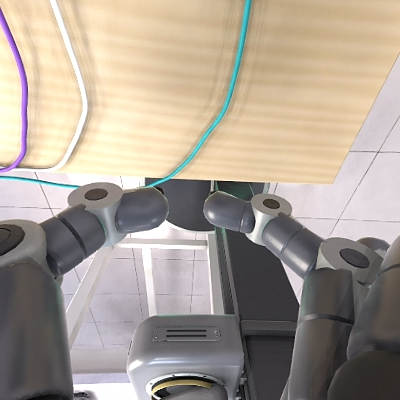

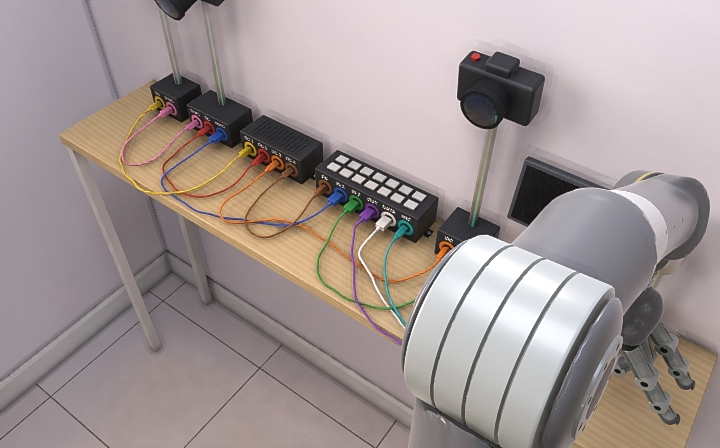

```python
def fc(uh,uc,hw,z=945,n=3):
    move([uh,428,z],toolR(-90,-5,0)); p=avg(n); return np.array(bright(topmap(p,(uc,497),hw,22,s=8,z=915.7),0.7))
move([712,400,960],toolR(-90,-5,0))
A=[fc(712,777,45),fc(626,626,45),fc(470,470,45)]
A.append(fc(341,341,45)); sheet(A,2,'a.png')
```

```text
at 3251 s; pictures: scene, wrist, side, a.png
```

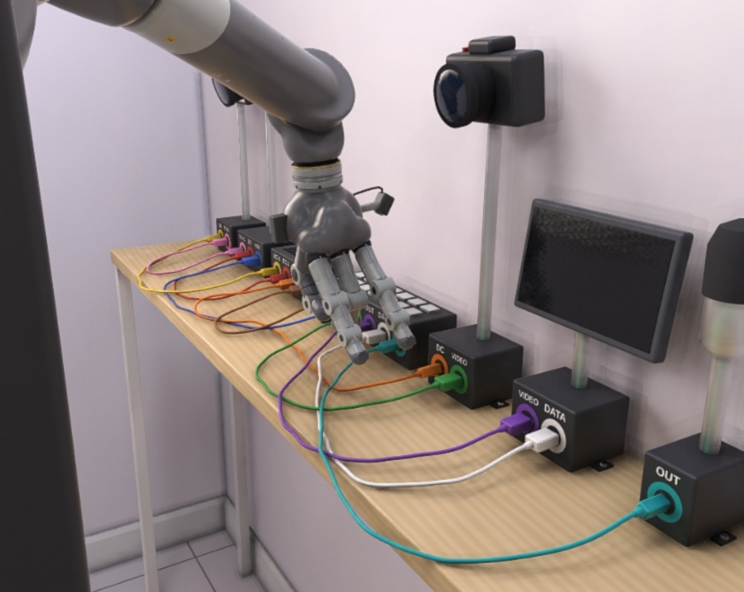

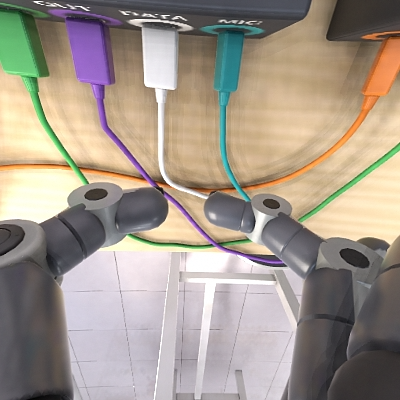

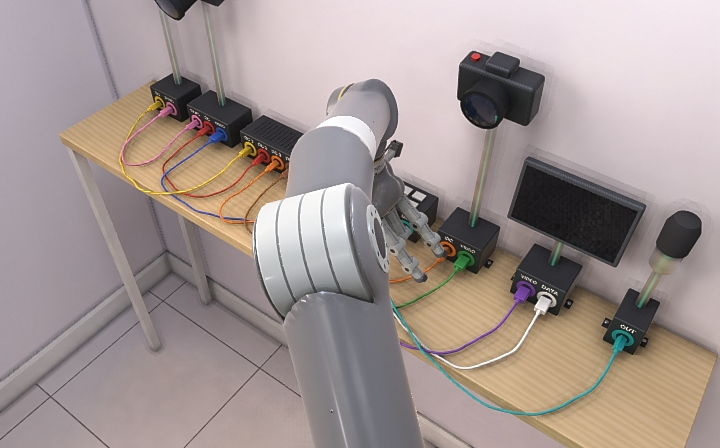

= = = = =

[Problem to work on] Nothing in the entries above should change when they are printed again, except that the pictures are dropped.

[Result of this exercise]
```python
def fc(uh,uc,hw,z=945,n=3):
    move([uh,428,z],toolR(-90,-5,0)); p=avg(n); return np.array(bright(topmap(p,(uc,497),hw,22,s=8,z=915.7),0.7))
move([712,400,960],toolR(-90,-5,0))
A=[fc(712,777,45),fc(626,626,45),fc(470,470,45)]
A.append(fc(341,341,45)); sheet(A,2,'a.png')
```

```text
at 3251 s; pictures: scene, wrist, side, a.png
```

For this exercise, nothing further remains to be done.